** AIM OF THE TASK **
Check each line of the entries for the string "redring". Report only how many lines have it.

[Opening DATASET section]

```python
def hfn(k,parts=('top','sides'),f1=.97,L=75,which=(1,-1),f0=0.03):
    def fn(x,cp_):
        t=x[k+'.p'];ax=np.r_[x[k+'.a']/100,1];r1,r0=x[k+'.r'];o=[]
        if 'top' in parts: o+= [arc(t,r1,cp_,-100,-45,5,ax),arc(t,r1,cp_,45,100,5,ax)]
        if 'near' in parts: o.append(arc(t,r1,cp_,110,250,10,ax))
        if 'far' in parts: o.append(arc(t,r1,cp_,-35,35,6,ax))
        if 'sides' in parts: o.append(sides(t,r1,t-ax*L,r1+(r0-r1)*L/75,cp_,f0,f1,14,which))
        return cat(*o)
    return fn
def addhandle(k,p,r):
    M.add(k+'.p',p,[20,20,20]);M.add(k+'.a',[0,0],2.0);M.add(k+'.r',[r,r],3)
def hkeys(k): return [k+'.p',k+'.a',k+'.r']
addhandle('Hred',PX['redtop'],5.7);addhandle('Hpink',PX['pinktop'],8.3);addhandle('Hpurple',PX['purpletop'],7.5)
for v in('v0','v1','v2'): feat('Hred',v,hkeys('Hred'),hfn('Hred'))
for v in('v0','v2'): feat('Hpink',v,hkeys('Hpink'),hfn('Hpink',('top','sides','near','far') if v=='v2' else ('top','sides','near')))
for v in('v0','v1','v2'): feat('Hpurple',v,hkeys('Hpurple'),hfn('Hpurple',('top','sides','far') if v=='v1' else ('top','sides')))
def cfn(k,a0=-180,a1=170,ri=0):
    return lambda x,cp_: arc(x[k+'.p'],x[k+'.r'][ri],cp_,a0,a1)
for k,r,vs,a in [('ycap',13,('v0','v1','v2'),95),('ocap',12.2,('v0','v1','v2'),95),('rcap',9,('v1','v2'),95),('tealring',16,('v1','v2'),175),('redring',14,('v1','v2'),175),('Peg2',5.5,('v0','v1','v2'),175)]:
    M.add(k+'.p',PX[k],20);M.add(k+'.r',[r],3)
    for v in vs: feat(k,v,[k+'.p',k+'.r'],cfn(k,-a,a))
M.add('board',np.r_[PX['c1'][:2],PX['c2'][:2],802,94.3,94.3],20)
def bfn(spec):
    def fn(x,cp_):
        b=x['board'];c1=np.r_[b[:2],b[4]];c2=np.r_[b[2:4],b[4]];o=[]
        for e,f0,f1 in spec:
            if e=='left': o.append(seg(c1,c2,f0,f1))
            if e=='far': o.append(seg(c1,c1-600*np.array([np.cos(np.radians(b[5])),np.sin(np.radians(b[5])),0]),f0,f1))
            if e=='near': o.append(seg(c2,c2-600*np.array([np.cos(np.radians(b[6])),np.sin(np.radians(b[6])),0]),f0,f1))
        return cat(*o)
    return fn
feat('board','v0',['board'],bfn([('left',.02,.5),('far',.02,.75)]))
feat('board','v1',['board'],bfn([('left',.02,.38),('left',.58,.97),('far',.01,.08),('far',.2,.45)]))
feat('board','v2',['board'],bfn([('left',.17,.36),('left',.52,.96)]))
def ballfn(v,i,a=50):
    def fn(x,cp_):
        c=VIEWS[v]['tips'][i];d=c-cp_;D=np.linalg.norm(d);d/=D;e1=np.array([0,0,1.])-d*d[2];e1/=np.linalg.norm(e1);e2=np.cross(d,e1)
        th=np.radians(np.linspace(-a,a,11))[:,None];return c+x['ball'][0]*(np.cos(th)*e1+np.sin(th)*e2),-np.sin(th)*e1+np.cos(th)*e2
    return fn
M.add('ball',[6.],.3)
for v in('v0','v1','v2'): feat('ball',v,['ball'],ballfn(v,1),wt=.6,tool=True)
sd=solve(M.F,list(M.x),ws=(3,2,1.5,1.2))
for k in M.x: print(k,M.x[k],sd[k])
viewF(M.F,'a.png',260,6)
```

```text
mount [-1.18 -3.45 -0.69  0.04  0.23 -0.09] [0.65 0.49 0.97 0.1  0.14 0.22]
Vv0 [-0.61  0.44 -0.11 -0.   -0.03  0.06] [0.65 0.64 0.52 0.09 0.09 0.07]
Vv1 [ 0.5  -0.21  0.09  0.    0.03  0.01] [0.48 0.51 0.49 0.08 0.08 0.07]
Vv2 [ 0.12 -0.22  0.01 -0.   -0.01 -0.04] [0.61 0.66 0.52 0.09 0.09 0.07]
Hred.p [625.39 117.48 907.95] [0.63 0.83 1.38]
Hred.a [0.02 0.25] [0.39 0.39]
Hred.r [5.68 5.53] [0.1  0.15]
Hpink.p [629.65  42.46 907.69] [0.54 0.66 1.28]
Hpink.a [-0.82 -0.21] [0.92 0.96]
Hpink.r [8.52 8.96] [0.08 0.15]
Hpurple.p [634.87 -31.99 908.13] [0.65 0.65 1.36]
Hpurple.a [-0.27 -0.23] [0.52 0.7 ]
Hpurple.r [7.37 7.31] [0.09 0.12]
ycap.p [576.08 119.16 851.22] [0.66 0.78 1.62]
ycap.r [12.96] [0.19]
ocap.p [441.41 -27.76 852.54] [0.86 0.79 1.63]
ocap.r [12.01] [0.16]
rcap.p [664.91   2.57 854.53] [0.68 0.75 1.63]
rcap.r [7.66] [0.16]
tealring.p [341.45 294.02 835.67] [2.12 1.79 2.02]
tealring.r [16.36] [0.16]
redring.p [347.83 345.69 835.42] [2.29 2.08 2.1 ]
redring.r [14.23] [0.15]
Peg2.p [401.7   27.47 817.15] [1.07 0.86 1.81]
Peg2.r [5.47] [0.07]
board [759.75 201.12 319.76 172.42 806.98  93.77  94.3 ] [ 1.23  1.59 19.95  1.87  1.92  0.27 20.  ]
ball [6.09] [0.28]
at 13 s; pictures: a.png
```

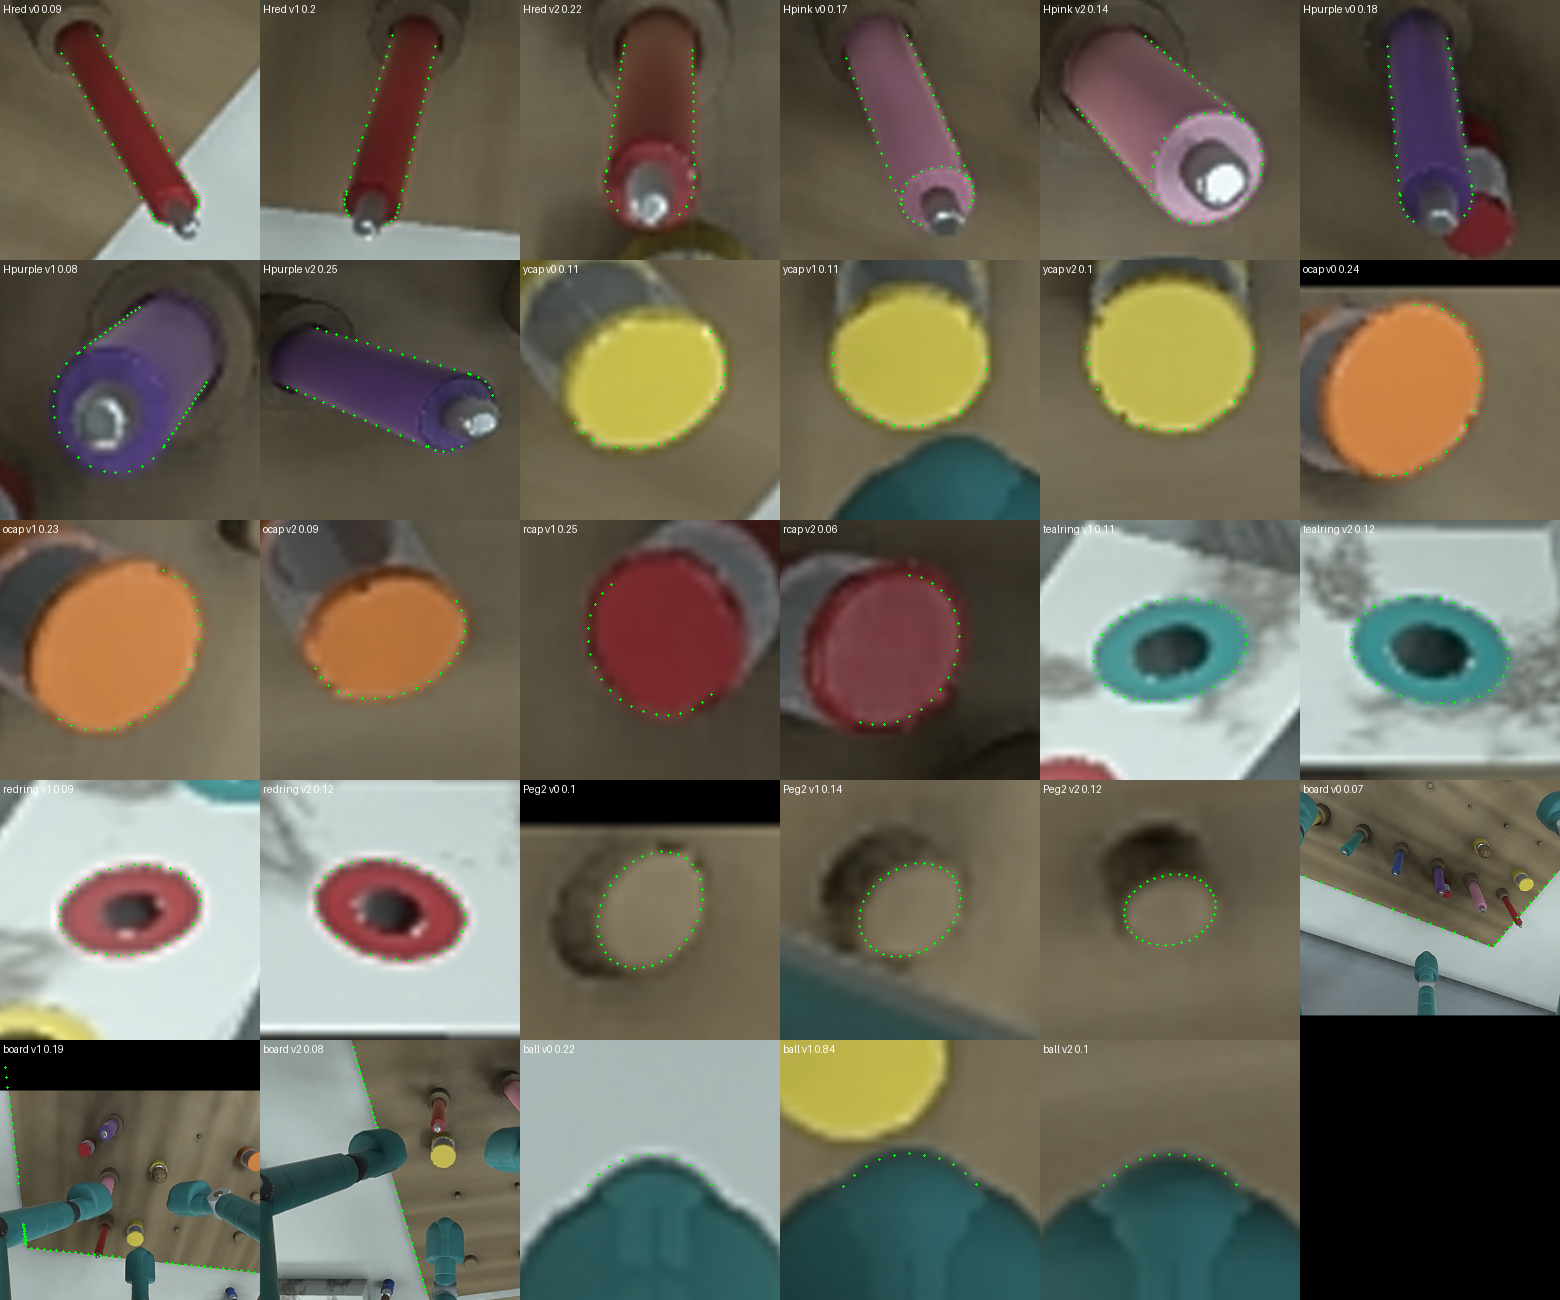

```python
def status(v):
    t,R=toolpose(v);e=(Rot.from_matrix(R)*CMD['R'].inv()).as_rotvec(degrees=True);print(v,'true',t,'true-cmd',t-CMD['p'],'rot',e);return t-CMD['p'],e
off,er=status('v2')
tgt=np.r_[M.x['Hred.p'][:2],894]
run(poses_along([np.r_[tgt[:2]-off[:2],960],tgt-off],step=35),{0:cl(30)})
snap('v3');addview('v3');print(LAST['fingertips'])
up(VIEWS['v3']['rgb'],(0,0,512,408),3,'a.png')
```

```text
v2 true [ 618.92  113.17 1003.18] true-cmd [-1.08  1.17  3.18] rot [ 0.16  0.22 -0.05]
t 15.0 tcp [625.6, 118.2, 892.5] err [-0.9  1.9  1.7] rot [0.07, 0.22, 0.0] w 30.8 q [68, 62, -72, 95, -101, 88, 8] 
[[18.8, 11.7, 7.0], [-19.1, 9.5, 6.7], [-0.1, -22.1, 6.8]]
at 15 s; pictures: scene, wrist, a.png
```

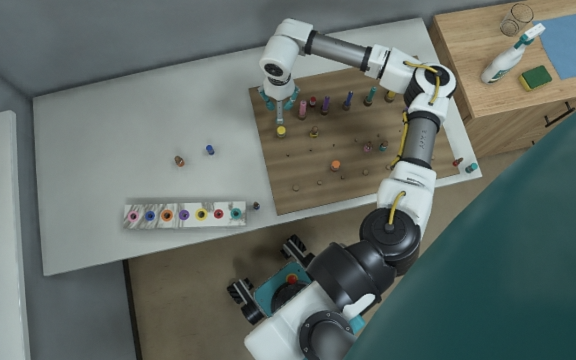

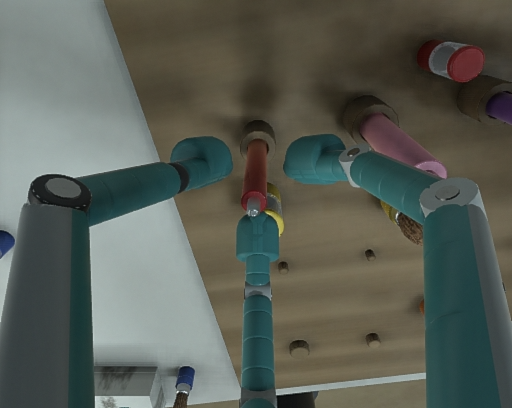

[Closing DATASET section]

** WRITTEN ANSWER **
3